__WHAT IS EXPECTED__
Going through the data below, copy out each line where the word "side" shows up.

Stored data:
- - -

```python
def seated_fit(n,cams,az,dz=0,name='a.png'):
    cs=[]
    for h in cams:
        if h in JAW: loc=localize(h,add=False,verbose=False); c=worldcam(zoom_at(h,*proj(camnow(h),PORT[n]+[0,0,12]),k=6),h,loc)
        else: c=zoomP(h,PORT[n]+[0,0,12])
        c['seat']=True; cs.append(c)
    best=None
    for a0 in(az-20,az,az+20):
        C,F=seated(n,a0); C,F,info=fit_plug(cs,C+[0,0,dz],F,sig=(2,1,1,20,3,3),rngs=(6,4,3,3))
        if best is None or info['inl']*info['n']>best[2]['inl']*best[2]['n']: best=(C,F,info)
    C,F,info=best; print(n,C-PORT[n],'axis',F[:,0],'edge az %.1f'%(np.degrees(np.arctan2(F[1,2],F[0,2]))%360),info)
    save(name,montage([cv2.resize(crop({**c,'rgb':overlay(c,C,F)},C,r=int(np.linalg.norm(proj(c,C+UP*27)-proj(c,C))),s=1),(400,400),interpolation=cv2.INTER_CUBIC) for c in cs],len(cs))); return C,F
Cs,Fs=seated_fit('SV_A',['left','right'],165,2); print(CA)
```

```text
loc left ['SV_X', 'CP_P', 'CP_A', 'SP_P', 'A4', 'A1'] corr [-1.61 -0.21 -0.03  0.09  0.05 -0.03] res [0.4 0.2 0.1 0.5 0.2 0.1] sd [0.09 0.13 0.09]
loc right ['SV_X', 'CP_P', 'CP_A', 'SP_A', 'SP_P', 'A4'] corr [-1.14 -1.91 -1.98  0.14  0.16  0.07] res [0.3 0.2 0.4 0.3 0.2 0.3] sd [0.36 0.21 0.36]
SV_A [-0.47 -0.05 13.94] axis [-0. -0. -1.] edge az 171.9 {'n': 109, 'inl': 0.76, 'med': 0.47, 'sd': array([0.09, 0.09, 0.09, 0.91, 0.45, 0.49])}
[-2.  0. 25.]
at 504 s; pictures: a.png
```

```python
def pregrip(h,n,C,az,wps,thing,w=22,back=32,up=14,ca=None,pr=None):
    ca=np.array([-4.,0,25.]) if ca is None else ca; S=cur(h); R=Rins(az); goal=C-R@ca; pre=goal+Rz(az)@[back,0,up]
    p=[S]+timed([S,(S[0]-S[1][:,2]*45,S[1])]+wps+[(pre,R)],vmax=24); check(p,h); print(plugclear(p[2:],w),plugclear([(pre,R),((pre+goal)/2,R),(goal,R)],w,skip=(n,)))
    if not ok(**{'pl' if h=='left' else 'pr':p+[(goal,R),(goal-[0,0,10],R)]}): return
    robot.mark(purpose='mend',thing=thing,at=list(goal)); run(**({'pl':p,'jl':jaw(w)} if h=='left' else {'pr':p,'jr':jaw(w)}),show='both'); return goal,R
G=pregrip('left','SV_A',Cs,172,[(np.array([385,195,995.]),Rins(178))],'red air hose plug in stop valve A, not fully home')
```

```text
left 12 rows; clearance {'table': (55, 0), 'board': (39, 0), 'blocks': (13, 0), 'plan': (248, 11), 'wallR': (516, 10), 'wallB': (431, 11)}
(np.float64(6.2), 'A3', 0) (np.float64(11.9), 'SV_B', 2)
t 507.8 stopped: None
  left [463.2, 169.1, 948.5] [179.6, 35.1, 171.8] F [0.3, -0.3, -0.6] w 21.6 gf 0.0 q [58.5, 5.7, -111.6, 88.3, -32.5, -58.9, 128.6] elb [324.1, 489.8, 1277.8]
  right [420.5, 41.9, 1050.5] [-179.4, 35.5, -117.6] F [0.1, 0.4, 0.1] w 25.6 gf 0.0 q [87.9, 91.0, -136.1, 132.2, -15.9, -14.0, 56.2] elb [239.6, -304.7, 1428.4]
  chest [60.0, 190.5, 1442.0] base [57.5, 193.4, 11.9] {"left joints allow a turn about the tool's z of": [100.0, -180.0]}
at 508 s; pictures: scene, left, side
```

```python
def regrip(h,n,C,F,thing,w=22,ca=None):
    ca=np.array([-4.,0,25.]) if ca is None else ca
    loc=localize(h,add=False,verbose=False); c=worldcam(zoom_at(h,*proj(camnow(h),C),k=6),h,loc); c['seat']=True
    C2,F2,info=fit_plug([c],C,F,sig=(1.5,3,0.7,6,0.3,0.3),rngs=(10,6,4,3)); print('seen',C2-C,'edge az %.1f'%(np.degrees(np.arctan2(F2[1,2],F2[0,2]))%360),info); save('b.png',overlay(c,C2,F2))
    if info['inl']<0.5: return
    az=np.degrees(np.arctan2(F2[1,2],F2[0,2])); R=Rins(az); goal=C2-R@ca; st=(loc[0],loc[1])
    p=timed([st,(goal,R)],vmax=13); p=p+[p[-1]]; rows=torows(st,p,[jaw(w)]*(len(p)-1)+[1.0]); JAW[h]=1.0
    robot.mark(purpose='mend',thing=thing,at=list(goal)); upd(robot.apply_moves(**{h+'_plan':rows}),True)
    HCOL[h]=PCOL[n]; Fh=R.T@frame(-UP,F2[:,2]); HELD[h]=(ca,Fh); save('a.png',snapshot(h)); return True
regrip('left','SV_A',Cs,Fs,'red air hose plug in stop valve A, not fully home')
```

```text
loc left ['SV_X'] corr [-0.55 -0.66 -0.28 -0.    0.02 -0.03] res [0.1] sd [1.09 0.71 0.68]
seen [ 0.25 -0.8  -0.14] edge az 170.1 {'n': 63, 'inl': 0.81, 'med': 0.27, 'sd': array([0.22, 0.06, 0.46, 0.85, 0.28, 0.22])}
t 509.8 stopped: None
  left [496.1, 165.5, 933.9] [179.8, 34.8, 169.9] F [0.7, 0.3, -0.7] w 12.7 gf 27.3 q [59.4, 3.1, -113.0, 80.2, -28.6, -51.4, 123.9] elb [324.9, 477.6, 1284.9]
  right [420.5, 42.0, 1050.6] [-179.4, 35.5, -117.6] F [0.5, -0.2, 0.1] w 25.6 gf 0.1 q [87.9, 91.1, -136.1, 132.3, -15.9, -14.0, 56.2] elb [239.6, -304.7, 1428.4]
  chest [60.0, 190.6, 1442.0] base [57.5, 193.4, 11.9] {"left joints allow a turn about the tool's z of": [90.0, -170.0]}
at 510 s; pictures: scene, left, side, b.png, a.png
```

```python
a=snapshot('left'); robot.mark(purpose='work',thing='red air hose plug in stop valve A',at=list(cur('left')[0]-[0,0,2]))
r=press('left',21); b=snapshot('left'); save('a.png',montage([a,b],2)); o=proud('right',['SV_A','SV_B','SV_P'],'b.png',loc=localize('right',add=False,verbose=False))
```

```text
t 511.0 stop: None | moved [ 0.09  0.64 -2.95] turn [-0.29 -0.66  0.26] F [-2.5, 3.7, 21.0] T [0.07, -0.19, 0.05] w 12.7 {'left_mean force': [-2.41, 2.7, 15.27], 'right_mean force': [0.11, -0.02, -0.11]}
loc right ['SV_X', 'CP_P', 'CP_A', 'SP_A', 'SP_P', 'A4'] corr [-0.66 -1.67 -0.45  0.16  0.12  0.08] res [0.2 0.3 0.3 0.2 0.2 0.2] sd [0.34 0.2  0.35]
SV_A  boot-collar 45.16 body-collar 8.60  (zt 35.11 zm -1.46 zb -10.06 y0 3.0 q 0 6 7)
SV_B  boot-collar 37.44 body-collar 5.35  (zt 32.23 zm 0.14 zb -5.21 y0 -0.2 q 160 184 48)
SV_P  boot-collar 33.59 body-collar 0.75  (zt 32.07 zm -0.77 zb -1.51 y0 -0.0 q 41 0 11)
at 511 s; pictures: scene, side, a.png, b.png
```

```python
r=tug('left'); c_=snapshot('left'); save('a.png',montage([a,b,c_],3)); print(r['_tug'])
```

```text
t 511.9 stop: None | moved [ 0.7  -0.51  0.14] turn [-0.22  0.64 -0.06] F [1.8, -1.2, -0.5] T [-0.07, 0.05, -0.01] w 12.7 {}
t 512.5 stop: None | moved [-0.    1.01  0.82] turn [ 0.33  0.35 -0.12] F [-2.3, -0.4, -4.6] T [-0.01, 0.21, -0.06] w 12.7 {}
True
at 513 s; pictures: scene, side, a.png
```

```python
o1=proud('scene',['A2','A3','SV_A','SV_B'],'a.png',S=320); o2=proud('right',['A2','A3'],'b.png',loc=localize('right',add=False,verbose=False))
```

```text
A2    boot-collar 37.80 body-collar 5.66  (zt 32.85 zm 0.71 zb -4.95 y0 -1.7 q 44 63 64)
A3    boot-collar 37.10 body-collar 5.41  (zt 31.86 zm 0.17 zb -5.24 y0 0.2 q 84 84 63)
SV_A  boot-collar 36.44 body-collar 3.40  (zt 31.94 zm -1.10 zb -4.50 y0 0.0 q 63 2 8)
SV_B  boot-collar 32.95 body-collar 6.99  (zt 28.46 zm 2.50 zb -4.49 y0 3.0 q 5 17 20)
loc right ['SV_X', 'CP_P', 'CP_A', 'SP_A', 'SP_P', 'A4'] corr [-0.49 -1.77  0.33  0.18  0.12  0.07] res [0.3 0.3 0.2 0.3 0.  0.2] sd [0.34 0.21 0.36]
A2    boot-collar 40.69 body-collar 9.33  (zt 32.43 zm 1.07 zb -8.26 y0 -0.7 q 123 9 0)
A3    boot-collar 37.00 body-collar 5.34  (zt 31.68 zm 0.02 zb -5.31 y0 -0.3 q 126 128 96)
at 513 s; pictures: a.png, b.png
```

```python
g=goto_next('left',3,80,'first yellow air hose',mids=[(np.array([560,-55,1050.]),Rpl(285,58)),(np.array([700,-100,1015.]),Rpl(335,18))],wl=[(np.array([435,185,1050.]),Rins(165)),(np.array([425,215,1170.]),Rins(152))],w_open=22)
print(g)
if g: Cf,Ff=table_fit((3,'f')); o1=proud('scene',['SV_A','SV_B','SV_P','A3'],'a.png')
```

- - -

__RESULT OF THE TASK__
at 508 s; pictures: scene, left, side
at 510 s; pictures: scene, left, side, b.png, a.png
at 511 s; pictures: scene, side, a.png, b.png
at 513 s; pictures: scene, side, a.png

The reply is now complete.